Re: Installation = Velvet Rope
On Thu, Feb 27, 2003 at 09:54:45AM -0500, Narins, Josh wrote:
> Installation is the Velvet Rope, keeping out the hopelessly clueless.
I'll bite.
The installer itself is not that bad, that is, that thing that guides
you in the partioning and similar stuff. Dselect is quite ok, sure, if
you are in a hurry, tasksel is a nice thing to have. What's utterly
broken is the series of incoherent questions that start poping up when
you actually start with the package installation. Sometime ago I did
a fresh woody installation with fresh woody CDs. That was the first
time I saw the _current_ installer[0]. Wow! Much better than the last
time I saw it! Well, until all the debconf stuff started popping up.

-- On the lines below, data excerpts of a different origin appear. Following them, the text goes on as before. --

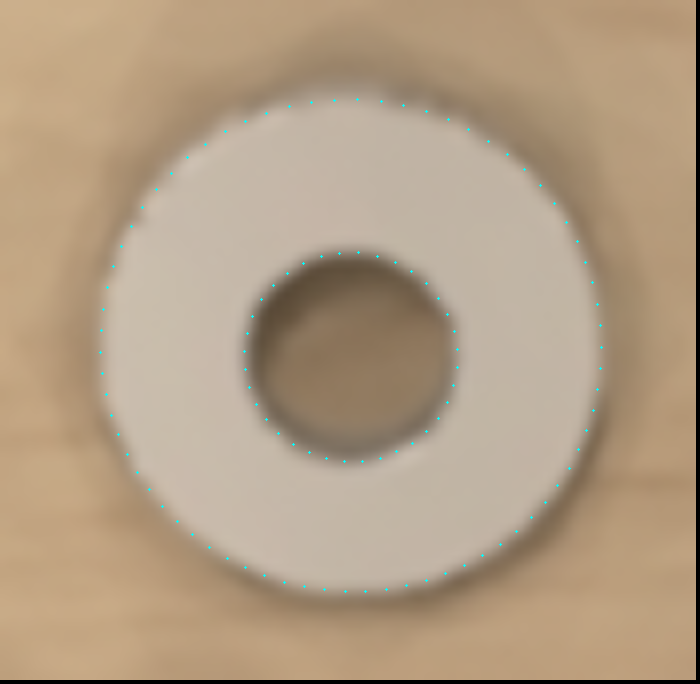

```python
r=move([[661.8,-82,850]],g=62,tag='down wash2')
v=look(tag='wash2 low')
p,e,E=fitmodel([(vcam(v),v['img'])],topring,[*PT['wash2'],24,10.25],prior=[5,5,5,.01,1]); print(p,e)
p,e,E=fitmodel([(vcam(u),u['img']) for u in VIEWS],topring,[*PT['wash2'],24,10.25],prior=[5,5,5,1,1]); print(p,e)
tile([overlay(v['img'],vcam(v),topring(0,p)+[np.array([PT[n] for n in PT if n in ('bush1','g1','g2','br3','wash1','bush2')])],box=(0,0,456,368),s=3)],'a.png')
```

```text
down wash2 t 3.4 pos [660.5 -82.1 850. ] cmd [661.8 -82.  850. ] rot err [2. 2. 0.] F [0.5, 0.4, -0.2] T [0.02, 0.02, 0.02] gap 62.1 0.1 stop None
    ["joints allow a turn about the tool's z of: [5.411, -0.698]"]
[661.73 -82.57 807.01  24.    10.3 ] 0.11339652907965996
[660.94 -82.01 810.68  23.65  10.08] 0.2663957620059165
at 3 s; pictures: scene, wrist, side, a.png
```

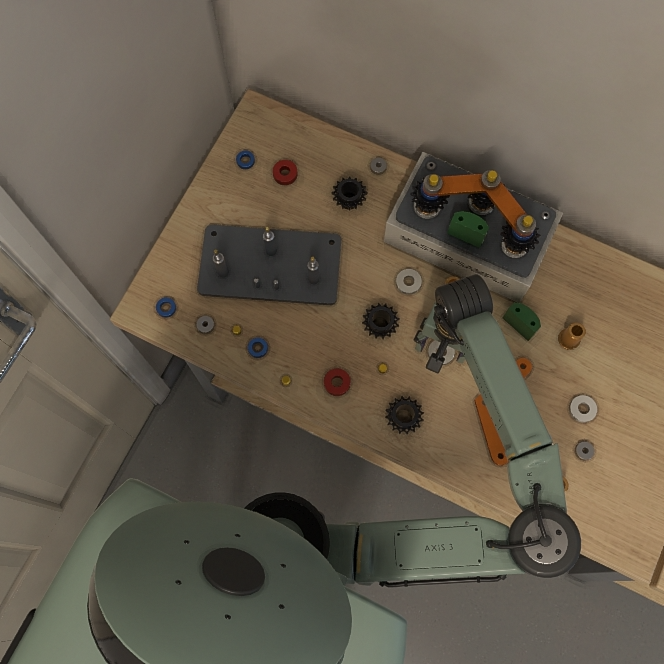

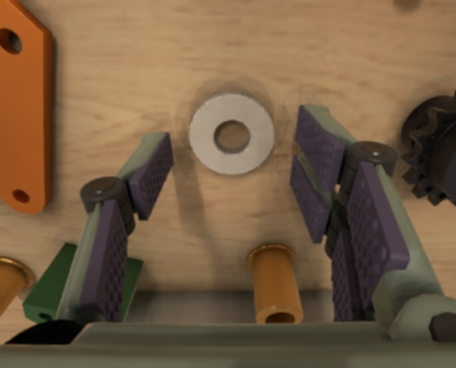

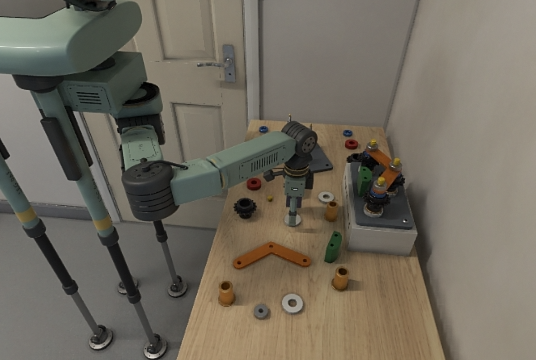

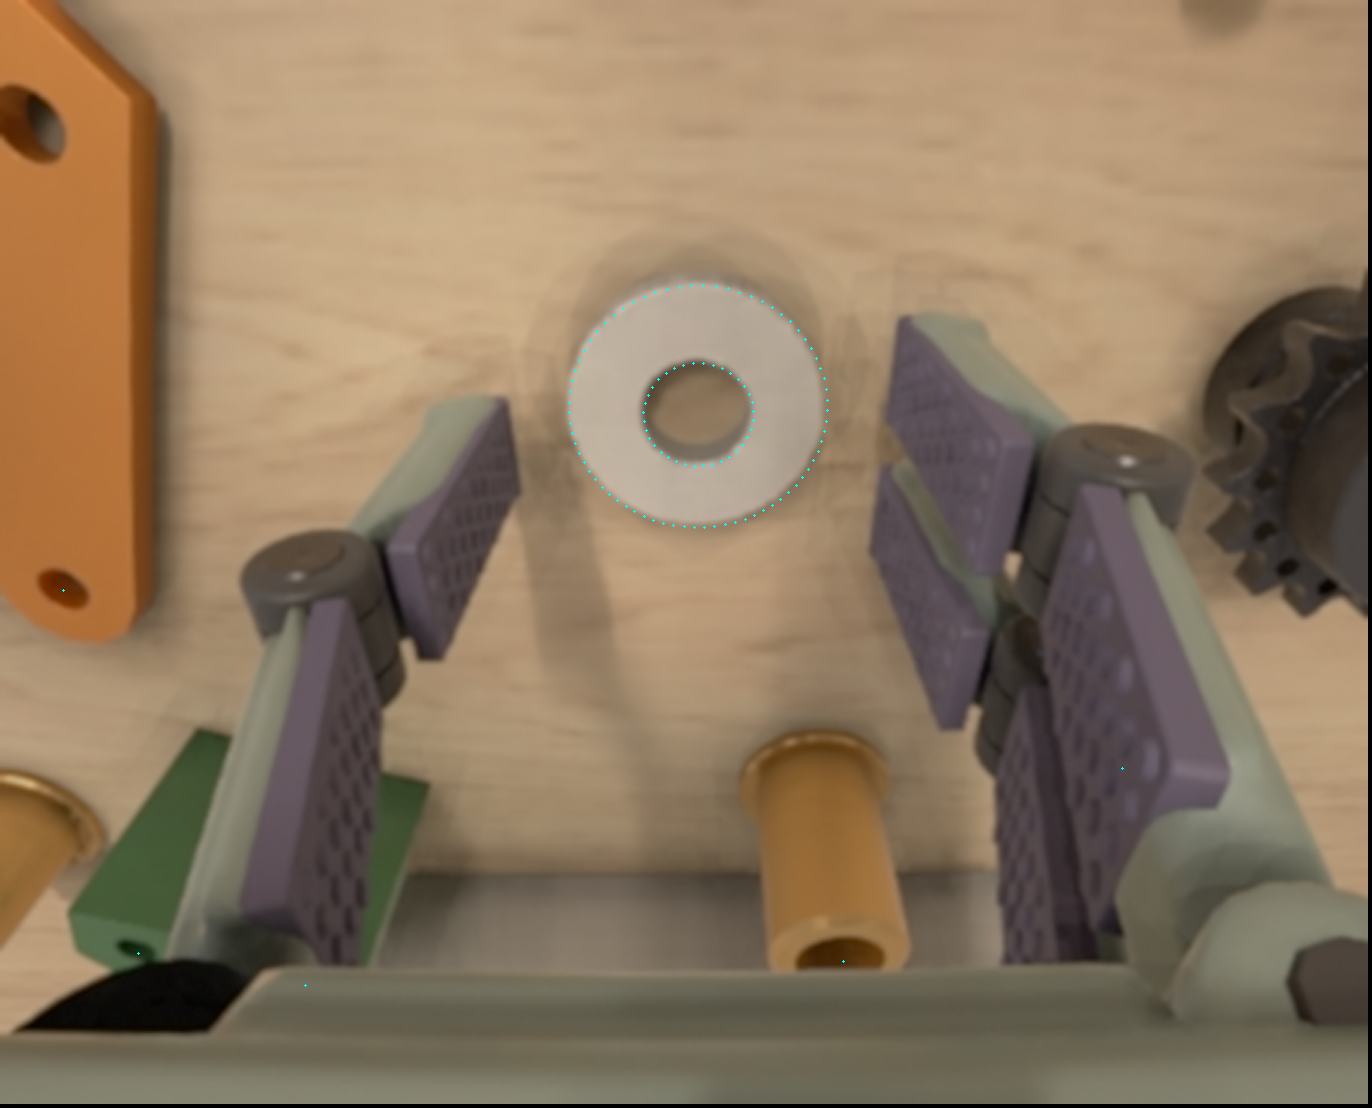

I did this install in the way any new user would: I just pressed enter
at the prompts I didn't care about, e.g., the one about the kind of
questions that I wanted to see. After that, I got a couple dozen of
questions asked, most of which didn't actually have anything to do with
the rest of them. Think of it: you are asked something obscure about
your keyboard layout, and then something about the serial port
configuration, and the something about CVS repositories, and some stuff
about the configuration of the X server -- and AFAICS in the future
you'll be asked something about your TeX installation. I have seen
_all_ those questions in the past during regular unstable upgrades, but
this was the first time I saw them as a single lump. It was
frustrating at best. I kept asking myself "is this thing going to
stop? how about right now?"
I might have made the mistake of changing the level of questions I
wanted to see, but AFAIR I didn't.
Point is, that's the scary bit about the installation. The initial
part is quite ok, IMO. It *could* be easier, it could be smarter, it
could guess more, but that doesn't mean it's hopelessly unusable, as
some people seem to imply.
> P.S. If you were Microsoft, and you wanted to destroy Debian, what
> would you do to the user/developer base? Just asking.
Start a flamewar about stopping the development of a new installer?
[0] For whatever reason, my previous woody installs were actually
minimal potato installs which where later upgraded to woody over
the net. Probably because I didn't have a woody CD at hand.